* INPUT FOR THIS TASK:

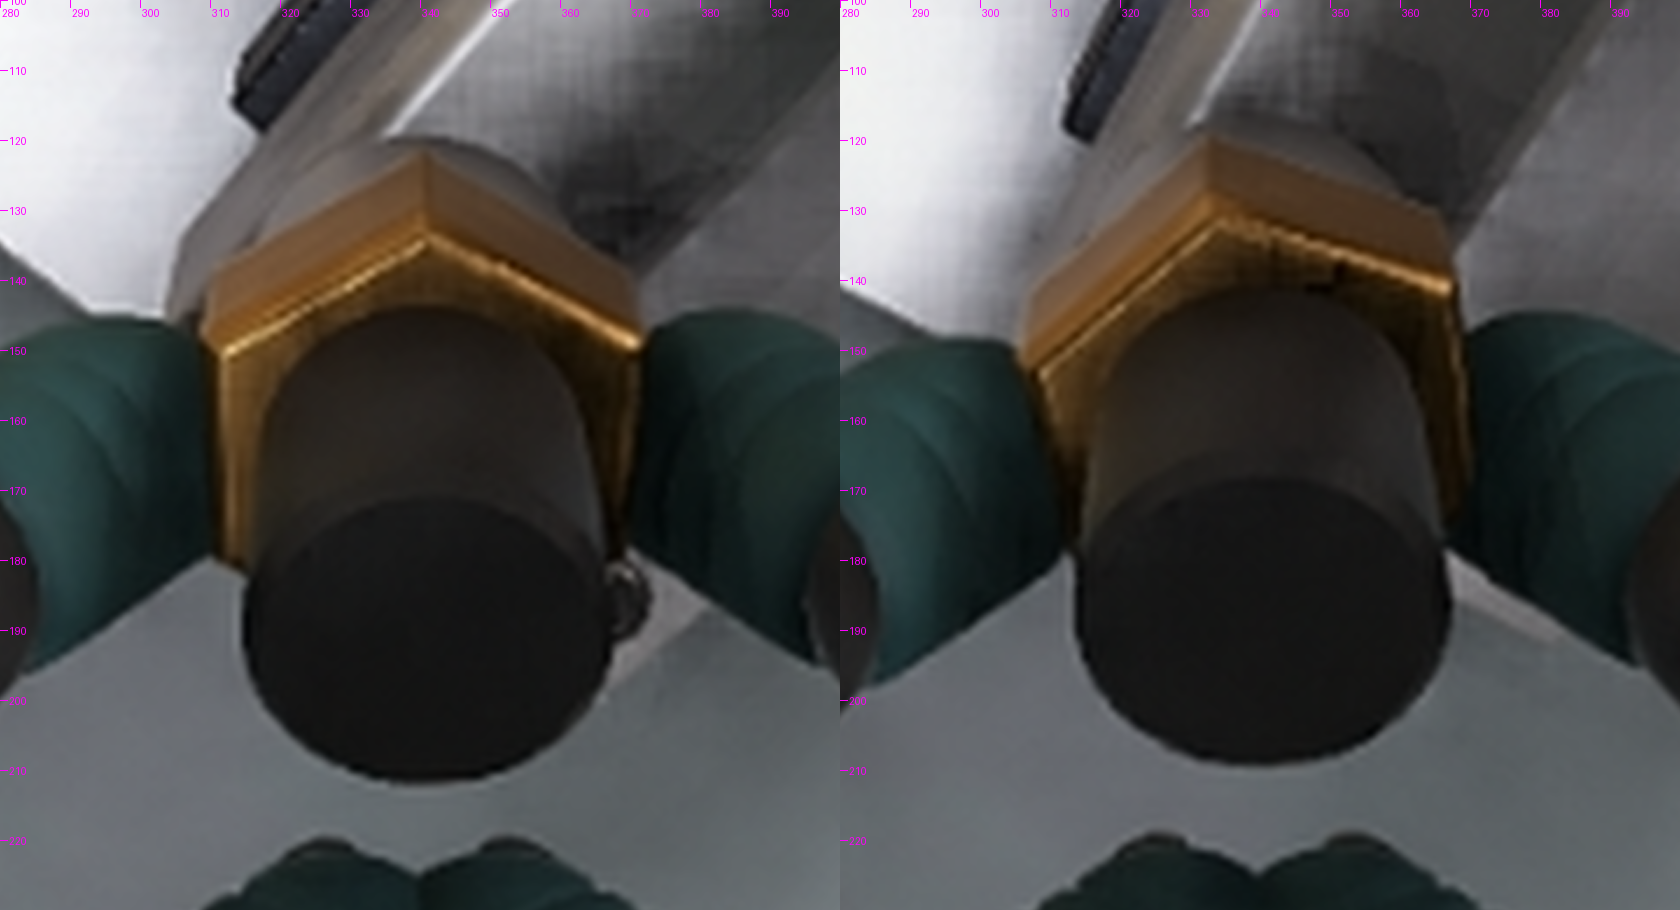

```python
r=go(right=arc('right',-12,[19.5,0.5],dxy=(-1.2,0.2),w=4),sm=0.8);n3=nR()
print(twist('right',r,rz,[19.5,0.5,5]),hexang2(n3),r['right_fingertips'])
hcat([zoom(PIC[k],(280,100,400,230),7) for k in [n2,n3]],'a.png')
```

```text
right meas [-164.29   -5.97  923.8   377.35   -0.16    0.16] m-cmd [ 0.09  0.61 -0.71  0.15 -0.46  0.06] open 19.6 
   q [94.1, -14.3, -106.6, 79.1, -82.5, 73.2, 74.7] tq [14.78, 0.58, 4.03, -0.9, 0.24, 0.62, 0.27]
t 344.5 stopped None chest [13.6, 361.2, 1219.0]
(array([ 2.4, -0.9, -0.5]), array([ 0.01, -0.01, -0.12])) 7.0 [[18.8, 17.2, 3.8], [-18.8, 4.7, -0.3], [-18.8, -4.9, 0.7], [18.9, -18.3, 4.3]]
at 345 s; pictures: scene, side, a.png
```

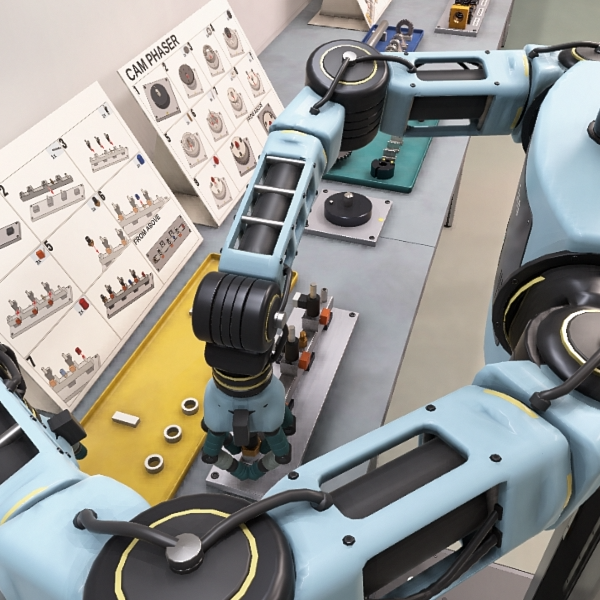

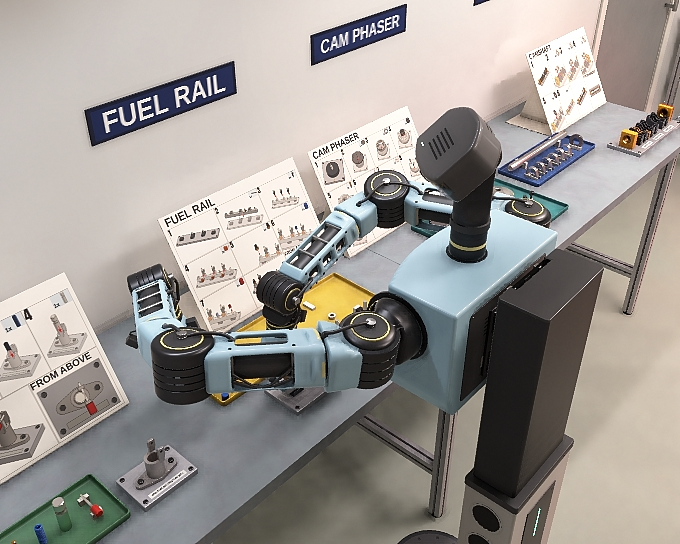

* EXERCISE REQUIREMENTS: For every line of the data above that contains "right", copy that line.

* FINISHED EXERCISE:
r=go(right=arc('right',-12,[19.5,0.5],dxy=(-1.2,0.2),w=4),sm=0.8);n3=nR()
print(twist('right',r,rz,[19.5,0.5,5]),hexang2(n3),r['right_fingertips'])
right meas [-164.29   -5.97  923.8   377.35   -0.16    0.16] m-cmd [ 0.09  0.61 -0.71  0.15 -0.46  0.06] open 19.6 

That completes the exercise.